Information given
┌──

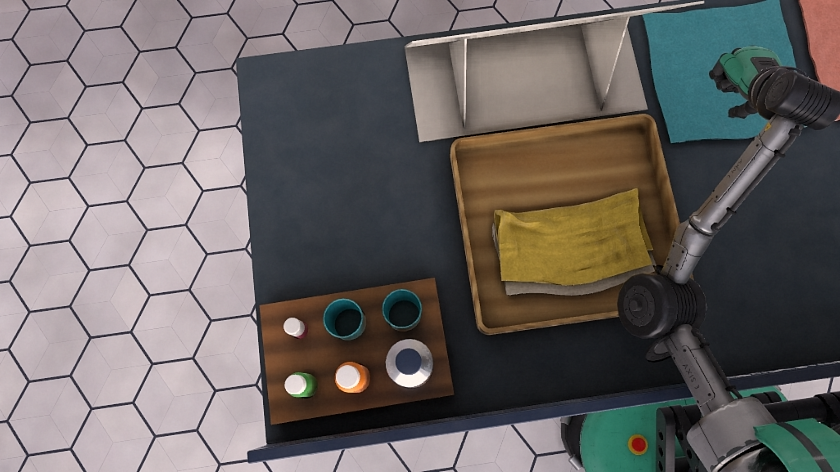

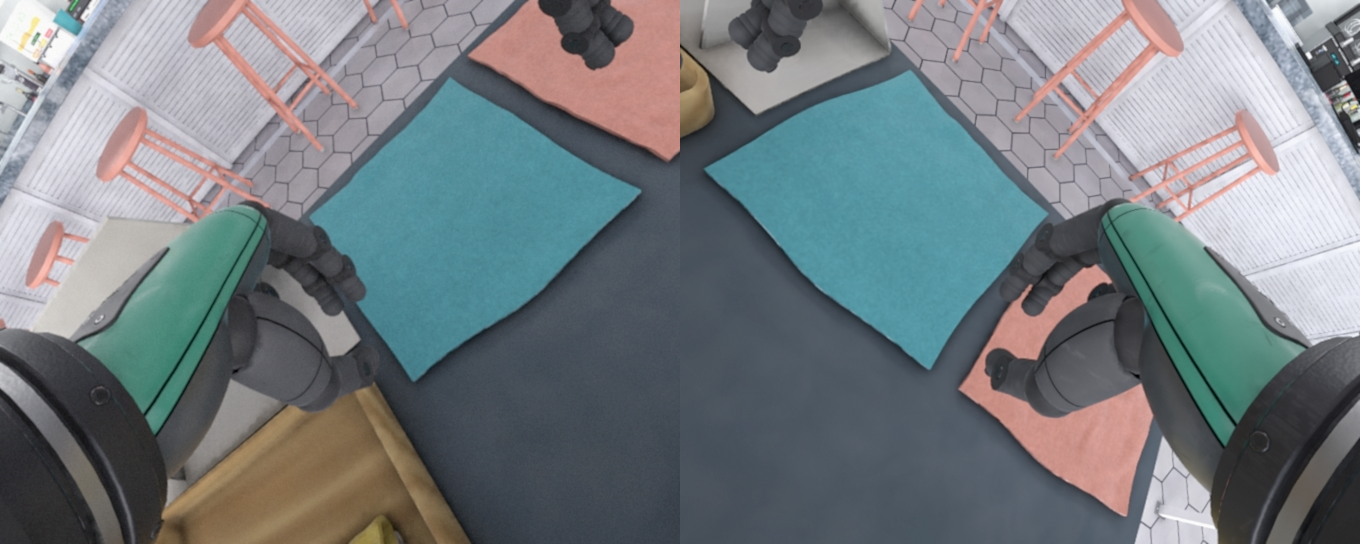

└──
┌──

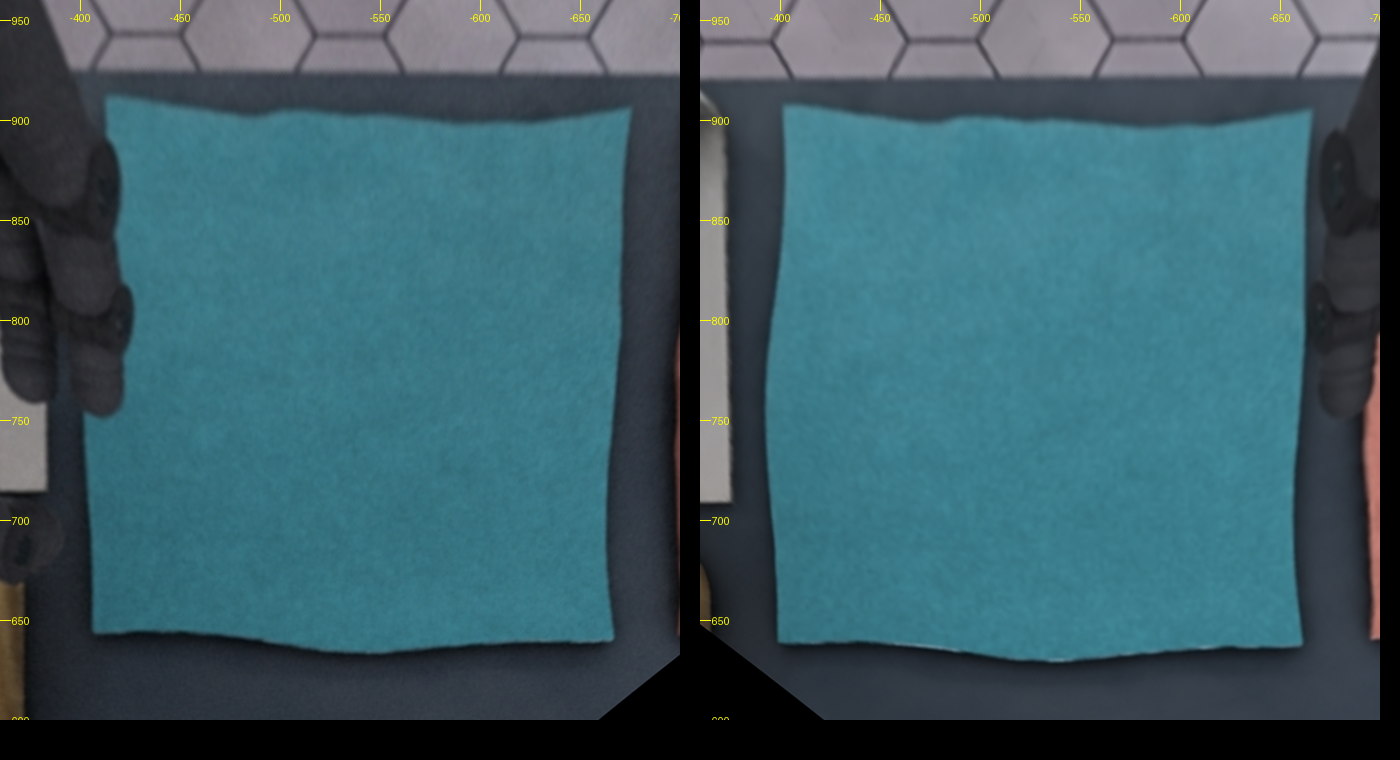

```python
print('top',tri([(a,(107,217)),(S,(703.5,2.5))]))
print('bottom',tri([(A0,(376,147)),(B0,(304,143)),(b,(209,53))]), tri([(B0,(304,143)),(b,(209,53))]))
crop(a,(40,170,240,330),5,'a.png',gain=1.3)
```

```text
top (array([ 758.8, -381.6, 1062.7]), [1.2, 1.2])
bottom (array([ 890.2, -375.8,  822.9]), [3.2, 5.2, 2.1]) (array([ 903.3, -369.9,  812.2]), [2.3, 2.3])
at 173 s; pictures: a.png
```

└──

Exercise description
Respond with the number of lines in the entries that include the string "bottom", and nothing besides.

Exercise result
2